A pivotal presidential election in Poland was too close to call Sunday night, with exit polls showing the two contenders nearly neck and neck and each candidate claiming victory a day before the official ballot count was to to be announced.
Rafal Trzaskowski, the liberal mayor of Warsaw, declared victory Sunday evening after the release of early exit poll data that showed him with a tiny lead over his right-wing rival. But an updated set of survey data released later flipped the results and gave Mr. Trzaskowki’s opponent, Karol Nawrocki, a narrow lead.
Mr. Nawrocki, a nationalist historian backed by Poland’s right-wing former governing party, Law and Justice, told supporters in Warsaw that the official count, to be released on Monday, would show him to be the victor.

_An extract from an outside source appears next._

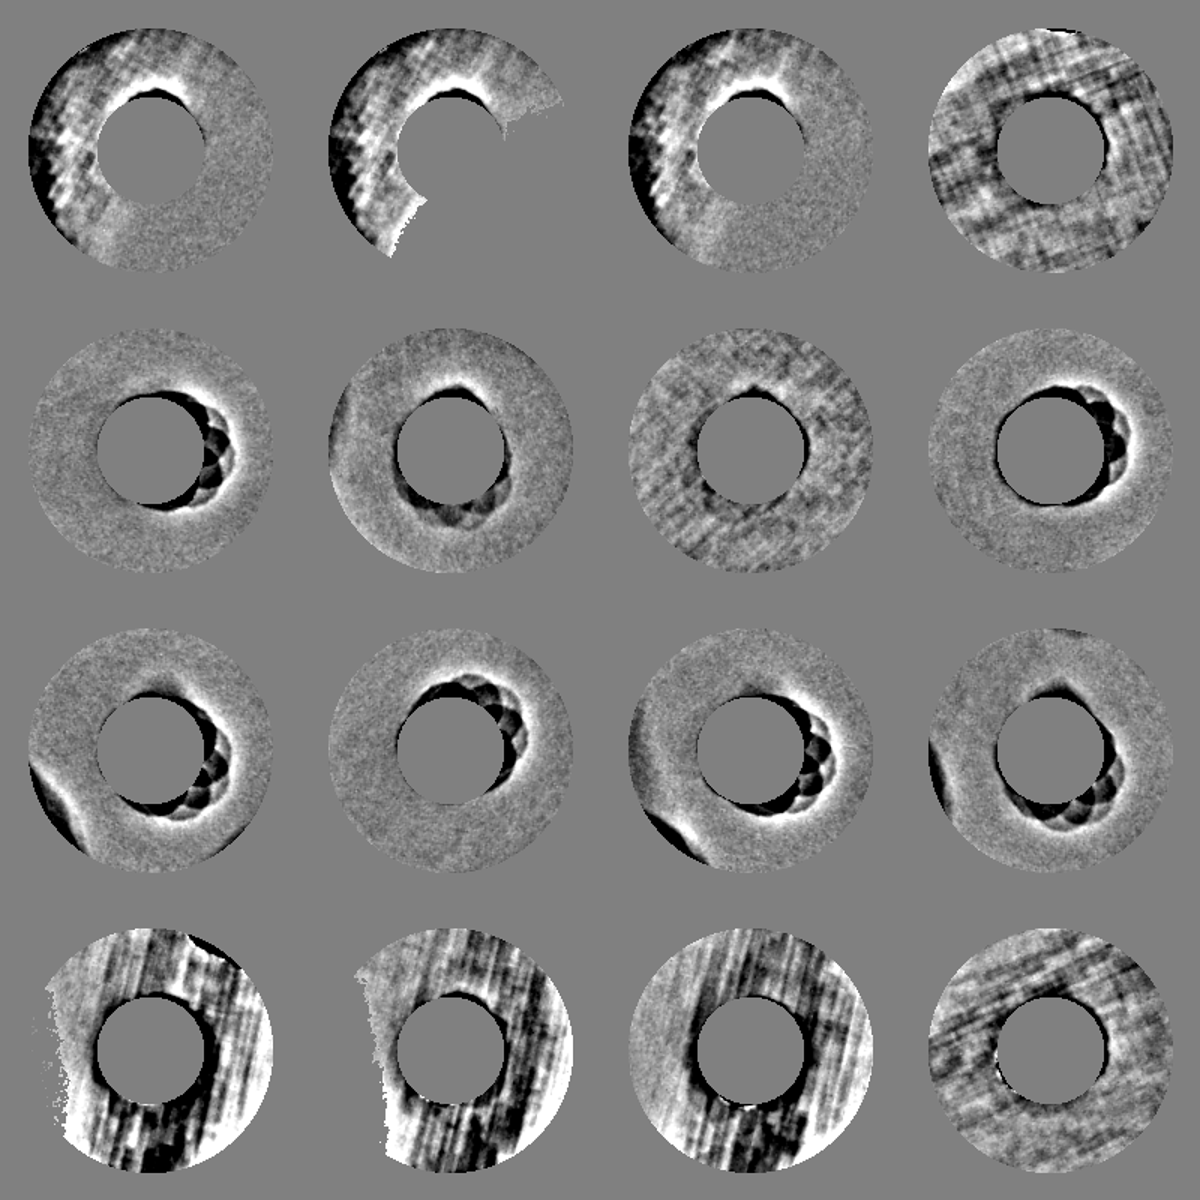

“I believe that we will all wake up tomorrow morning with President Nawrocki putting the broken Poland back together,” he said Sunday night. Quoting a passage from the Bible, he said that God would “heal the land” of those who “turn away from wicked ways.”
Exit polling data, which in the past has been highly accurate in Poland, initially gave Mr. Trzaskowski 50.3 percent, but was later revised to give Mr. Nawrocki 50.7 percent.
Confident that the official count would confirm the initial exit polling data, Mr. Trzaskowski celebrated Sunday evening in Warsaw with supporters, telling them: “We won. I think that the term ‘razor thin victory’ will forever enter the Polish language and politics.”